There were worriers, since sinister and even fatal things could also catch a ride in the flow: terrorism, organized crime, ferocious microorganisms, etc. But the prevailing wisdom seemed to be that globalization was an irresistible force, and an irreversible one; that we were getting more cosmopolitan all the time; and that the cure for the ailments of globalization was more globalization (as John Dewey said about democracy).
Such was the rosy color that the concept took on in the 1990s, which now looks like a period of rather decadent optimism. Offshoring is Urry’s look at what we could call the actually existing globalization of today. Its title refers to what Urry considers the central dynamic of the present-day world: a continuous “moving [of] resources, practices, peoples, and monies from one territory to others, often along routes hidden from view.” It is not a new term, and in common usage it calls to mind at least three well-known activities. One is the transfer of manufacturing from a highly industrialized country to one where the costs of production, in particular wages, are much lower. (In its first appearance in JSTOR, from 1987, “offshoring” is used in this sense.)
Another kind of offshoring is the concealment of assets through banks or business entities set up in countries where financial regulations and taxes are minimal, if they even exist. A company with its headquarters in the Cayman Islands, for example, is unlikely to have an office or personnel there; its affairs can usually be handled through a post-office box. And finally, there is offshore drilling for oil.
Distinct as these activities are, Urry understands them as converging aspects of a process that defines the dark underside of globalization. Forget the happy vision of goods, services, culture, and information being exchanged through channels that cut across and negate boundaries between nation-states. The reality is one of an increasingly symbiotic relationship between the economies of prosperous societies and the governments of various countries that serve as tax havens:
“[M]ore than half of world trade passes through these havens, almost all High Net Worth Individuals possess offshore accounts enabling tax ‘planning,’ [and] ninety nine of Europe’s largest companies use offshore subsidiaries…. Overall, one quarter to one third of all wealth is held ‘offshore.’ The scale of this offshored money makes the world much more unequal than previous researchers ever imagined. Fewer than 100 million people own the astonishing $21 trillion offshore fortune. This is equivalent to the combined GDPs of the U.S. and Japan, the world’s first and third largest economies.”

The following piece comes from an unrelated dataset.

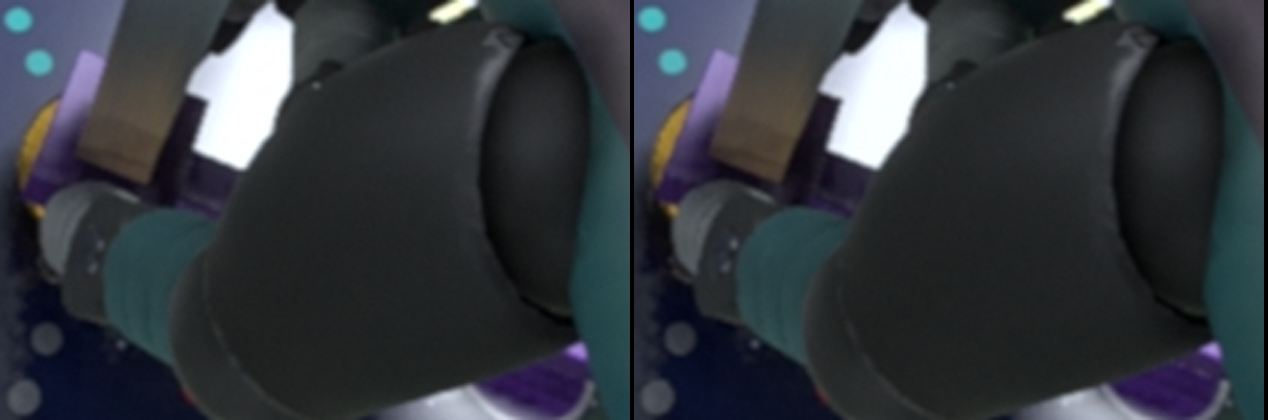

With enormous masses of wealth thus safely secured off in the distance -- far from the clutches of the nation-state, which might insist on diverting some of it to schools, infrastructure, etc. -- postindustrial societies must adapt to “offshored” manufacturing and energy resources. (The author has in mind dependence on fuel coming into a country from any source, not just the rigs pumping oil from beneath the seafloor.) At the same time, another sort of offshoring is under way: the ocean itself occupied by shipping platforms so huge that they cannot dock in any harbor, and “arcane ownership patterns at sea which make it almost impossible to pin down and ensure that ships are properly built, maintained, and kept seaworthy.”

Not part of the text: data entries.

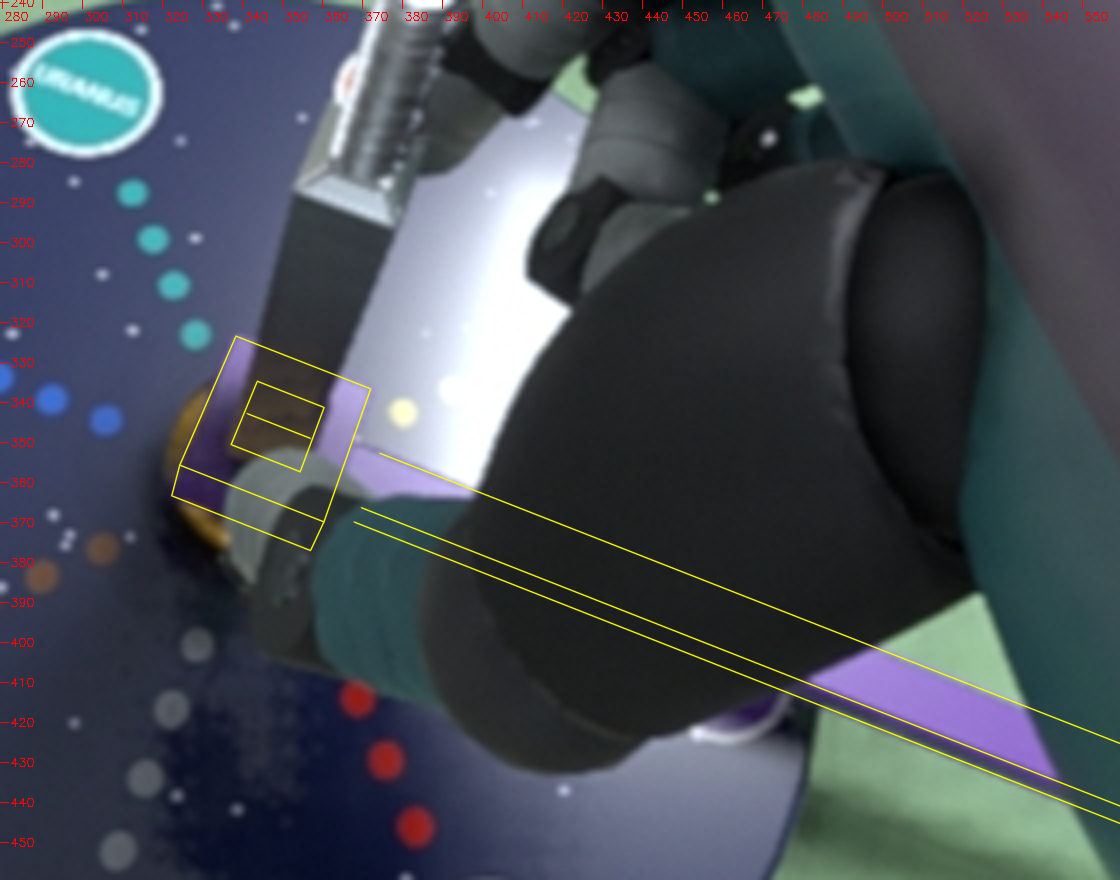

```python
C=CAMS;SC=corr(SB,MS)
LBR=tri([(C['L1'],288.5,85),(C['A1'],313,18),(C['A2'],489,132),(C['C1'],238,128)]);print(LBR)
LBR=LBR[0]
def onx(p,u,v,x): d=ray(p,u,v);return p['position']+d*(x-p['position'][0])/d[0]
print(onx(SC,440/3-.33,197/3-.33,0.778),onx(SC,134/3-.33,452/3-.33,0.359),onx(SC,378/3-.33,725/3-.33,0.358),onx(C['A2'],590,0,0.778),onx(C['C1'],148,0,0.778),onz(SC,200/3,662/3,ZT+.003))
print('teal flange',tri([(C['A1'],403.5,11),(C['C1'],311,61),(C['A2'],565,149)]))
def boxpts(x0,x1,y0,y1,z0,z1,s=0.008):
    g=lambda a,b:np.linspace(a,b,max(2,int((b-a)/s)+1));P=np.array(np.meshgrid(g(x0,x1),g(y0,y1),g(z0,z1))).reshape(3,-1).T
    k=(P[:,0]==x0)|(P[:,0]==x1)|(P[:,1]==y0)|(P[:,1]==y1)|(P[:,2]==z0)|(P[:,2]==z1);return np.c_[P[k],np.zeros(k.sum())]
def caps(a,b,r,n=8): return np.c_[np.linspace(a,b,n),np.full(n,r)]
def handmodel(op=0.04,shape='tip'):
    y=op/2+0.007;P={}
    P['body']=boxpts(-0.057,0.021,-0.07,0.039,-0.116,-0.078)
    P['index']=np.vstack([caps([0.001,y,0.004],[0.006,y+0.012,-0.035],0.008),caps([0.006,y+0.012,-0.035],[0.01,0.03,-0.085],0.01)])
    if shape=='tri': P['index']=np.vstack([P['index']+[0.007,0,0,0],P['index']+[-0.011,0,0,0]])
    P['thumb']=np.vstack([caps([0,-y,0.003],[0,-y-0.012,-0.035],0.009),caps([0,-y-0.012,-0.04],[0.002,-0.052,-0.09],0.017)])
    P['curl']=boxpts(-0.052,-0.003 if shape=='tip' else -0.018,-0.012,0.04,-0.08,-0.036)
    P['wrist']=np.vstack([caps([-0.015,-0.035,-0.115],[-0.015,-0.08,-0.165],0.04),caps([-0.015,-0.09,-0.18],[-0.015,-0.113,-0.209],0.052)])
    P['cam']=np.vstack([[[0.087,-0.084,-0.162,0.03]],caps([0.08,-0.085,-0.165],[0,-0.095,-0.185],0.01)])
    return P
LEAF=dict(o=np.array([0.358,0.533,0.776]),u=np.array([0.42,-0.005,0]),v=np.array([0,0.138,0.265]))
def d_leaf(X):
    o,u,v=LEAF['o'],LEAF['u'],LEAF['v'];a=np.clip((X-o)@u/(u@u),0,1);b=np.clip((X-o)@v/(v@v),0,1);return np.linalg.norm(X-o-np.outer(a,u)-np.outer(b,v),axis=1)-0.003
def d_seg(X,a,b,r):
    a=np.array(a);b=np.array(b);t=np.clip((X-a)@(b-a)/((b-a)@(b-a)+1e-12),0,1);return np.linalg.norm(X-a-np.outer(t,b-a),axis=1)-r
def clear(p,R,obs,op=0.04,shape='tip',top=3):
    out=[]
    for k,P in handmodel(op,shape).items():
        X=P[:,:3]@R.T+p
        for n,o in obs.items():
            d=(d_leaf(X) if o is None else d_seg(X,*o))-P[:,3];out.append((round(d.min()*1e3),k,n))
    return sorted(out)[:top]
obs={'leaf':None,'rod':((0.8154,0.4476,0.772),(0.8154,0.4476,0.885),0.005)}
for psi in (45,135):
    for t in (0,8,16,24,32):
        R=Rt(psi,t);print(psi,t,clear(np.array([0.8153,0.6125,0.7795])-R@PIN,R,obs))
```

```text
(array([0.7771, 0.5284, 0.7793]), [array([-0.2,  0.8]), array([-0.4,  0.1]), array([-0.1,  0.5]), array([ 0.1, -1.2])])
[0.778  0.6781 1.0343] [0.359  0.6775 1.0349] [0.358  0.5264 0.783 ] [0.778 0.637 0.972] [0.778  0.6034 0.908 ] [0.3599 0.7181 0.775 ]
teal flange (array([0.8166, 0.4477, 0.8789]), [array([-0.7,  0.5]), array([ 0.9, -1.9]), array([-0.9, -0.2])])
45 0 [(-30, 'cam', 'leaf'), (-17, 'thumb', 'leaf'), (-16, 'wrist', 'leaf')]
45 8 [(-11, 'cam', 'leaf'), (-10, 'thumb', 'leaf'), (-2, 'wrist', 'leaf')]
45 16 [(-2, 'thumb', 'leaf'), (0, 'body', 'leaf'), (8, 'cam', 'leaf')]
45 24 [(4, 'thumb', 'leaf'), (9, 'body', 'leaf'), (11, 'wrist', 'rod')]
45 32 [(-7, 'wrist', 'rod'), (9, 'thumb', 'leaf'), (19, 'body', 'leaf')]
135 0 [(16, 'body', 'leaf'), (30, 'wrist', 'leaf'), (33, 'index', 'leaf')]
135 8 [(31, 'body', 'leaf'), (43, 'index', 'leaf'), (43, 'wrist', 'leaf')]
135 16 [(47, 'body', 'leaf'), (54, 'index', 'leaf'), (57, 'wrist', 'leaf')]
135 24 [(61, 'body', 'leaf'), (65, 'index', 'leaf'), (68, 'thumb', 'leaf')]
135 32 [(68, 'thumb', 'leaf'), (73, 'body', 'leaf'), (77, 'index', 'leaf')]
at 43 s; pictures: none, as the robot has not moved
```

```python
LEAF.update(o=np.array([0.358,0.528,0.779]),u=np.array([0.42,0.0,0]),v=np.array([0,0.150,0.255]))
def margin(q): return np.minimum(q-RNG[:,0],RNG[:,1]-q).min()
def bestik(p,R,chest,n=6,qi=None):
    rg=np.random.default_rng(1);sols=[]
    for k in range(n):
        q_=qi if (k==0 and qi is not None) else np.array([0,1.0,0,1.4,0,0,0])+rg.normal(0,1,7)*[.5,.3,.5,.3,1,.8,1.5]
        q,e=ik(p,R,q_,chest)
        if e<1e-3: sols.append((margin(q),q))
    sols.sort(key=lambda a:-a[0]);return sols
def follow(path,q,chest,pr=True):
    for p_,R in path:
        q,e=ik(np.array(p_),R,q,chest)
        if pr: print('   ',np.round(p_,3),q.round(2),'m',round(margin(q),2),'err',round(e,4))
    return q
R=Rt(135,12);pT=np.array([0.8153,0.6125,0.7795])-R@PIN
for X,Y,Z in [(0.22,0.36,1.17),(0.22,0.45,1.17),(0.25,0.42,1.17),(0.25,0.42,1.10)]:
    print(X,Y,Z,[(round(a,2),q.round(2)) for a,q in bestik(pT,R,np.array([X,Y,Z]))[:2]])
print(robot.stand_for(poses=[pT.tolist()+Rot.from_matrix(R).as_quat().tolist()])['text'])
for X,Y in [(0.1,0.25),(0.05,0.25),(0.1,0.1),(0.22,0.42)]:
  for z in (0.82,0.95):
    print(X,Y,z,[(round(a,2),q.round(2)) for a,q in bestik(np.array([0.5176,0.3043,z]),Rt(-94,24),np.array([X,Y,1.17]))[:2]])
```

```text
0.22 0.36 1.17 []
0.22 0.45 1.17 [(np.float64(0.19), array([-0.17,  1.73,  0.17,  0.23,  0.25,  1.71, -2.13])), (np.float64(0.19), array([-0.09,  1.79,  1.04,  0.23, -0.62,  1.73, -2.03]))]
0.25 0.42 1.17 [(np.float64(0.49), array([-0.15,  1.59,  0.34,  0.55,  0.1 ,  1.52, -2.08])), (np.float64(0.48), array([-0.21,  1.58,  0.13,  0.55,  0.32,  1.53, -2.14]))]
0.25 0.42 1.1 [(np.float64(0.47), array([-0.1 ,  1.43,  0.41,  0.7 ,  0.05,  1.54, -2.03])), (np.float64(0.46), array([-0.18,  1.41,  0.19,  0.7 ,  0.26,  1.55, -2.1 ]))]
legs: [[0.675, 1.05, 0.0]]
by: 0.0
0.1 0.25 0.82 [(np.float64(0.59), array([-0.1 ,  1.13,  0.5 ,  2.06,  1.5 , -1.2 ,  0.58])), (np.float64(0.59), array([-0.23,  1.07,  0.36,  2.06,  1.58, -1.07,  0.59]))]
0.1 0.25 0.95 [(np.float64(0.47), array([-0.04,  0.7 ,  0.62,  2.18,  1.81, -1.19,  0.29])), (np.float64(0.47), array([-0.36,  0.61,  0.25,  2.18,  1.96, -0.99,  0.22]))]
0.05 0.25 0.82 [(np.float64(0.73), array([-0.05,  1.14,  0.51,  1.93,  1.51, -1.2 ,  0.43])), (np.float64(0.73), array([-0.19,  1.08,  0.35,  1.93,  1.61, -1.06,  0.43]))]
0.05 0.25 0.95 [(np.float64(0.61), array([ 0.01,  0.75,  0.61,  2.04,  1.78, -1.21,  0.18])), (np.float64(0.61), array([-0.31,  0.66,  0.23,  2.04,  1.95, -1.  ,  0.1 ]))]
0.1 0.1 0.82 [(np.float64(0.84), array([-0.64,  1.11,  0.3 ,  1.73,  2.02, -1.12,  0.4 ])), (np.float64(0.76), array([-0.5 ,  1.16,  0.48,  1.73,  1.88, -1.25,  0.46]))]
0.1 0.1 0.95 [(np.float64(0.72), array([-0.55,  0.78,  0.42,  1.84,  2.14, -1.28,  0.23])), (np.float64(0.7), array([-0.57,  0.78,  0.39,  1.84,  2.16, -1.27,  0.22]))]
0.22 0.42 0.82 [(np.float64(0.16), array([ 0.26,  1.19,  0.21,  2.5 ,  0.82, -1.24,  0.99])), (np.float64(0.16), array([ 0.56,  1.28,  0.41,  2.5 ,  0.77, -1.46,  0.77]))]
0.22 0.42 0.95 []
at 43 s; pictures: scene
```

Urry’s earlier work has explored the connections between social organization and the experience of space. Here, he seems to take aim at the old claims for globalization as a force for mobility, links across cultures, and even the emergence of a sense of planetary citizenship. The spaces created by offshoring are very different – characterized by concealment, restricted access, and distances between social strata that look like bottomless chasms. Urry's proposed remedy, in a nutshell, is for the nation-state to reimpose taxation on all that extraterritorial wealth. He must have felt obliged to suggest something, but it's like recommending that you escape from a threatening situation by learning to fly. One would appreciate a lesson in how it is to be done.